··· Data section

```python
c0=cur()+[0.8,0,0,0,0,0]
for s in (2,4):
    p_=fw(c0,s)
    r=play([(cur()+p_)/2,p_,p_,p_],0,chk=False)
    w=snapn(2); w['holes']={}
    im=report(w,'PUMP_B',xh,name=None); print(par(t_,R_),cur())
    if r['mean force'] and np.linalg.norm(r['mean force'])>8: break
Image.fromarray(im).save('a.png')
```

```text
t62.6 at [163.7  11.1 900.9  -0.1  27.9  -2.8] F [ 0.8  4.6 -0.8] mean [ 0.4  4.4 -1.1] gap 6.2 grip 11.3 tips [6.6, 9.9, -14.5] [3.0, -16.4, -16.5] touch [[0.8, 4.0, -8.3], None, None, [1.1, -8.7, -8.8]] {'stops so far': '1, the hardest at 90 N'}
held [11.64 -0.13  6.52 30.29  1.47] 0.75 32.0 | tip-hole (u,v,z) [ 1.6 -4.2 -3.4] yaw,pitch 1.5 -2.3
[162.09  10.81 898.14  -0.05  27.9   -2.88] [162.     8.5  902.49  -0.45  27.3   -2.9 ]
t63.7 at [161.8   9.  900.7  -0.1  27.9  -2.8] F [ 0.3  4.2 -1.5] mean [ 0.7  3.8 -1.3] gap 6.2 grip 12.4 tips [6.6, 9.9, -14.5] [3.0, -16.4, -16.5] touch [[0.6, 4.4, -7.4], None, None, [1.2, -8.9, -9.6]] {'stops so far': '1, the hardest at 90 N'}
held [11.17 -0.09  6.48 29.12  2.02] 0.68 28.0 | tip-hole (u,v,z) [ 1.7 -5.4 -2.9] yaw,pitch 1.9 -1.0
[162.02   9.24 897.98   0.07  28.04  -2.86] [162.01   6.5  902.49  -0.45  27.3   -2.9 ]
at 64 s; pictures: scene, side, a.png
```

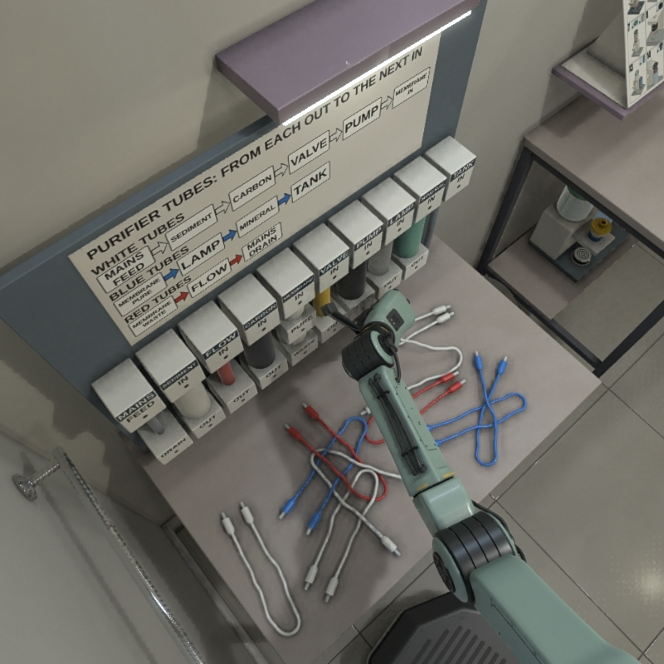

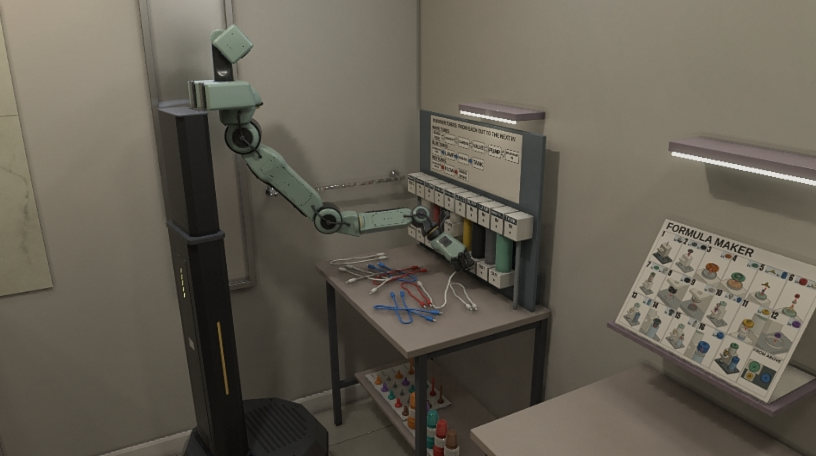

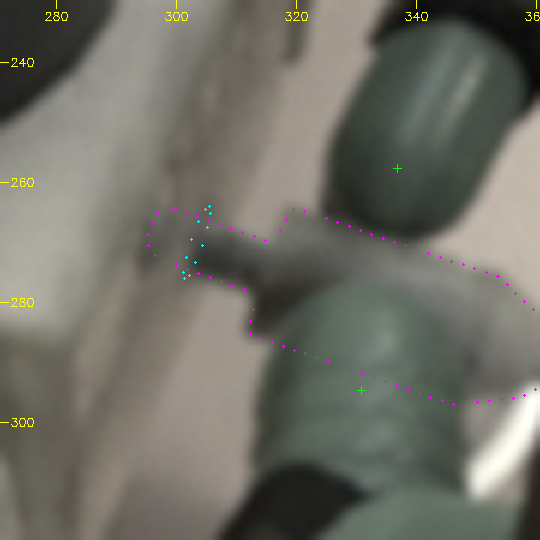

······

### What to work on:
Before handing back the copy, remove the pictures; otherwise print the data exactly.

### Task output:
```python
c0=cur()+[0.8,0,0,0,0,0]
for s in (2,4):
    p_=fw(c0,s)
    r=play([(cur()+p_)/2,p_,p_,p_],0,chk=False)
    w=snapn(2); w['holes']={}
    im=report(w,'PUMP_B',xh,name=None); print(par(t_,R_),cur())
    if r['mean force'] and np.linalg.norm(r['mean force'])>8: break
Image.fromarray(im).save('a.png')
```

```text
t62.6 at [163.7  11.1 900.9  -0.1  27.9  -2.8] F [ 0.8  4.6 -0.8] mean [ 0.4  4.4 -1.1] gap 6.2 grip 11.3 tips [6.6, 9.9, -14.5] [3.0, -16.4, -16.5] touch [[0.8, 4.0, -8.3], None, None, [1.1, -8.7, -8.8]] {'stops so far': '1, the hardest at 90 N'}
held [11.64 -0.13  6.52 30.29  1.47] 0.75 32.0 | tip-hole (u,v,z) [ 1.6 -4.2 -3.4] yaw,pitch 1.5 -2.3
[162.09  10.81 898.14  -0.05  27.9   -2.88] [162.     8.5  902.49  -0.45  27.3   -2.9 ]
t63.7 at [161.8   9.  900.7  -0.1  27.9  -2.8] F [ 0.3  4.2 -1.5] mean [ 0.7  3.8 -1.3] gap 6.2 grip 12.4 tips [6.6, 9.9, -14.5] [3.0, -16.4, -16.5] touch [[0.6, 4.4, -7.4], None, None, [1.2, -8.9, -9.6]] {'stops so far': '1, the hardest at 90 N'}
held [11.17 -0.09  6.48 29.12  2.02] 0.68 28.0 | tip-hole (u,v,z) [ 1.7 -5.4 -2.9] yaw,pitch 1.9 -1.0
[162.02   9.24 897.98   0.07  28.04  -2.86] [162.01   6.5  902.49  -0.45  27.3   -2.9 ]
at 64 s; pictures: scene, side, a.png
```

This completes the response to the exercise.